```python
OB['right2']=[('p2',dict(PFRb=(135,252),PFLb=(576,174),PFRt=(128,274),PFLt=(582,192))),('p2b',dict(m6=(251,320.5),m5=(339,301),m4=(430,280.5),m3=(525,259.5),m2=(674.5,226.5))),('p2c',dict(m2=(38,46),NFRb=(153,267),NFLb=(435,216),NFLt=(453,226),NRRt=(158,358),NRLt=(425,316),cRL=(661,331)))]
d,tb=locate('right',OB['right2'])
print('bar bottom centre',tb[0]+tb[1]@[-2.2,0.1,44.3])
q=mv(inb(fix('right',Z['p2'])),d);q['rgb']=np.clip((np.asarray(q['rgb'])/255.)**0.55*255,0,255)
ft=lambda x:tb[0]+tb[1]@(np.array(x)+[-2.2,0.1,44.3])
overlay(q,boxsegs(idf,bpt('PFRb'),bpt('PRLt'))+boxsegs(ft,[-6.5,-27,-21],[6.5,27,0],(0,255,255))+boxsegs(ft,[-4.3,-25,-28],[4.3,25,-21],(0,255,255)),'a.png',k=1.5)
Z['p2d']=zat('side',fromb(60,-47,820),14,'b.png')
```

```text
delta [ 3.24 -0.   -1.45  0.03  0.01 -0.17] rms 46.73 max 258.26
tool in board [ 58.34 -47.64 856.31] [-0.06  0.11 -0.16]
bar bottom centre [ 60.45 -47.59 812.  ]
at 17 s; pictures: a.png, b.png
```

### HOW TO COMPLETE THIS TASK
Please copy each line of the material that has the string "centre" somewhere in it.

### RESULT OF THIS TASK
print('bar bottom centre',tb[0]+tb[1]@[-2.2,0.1,44.3])
bar bottom centre [ 60.45 -47.59 812.  ]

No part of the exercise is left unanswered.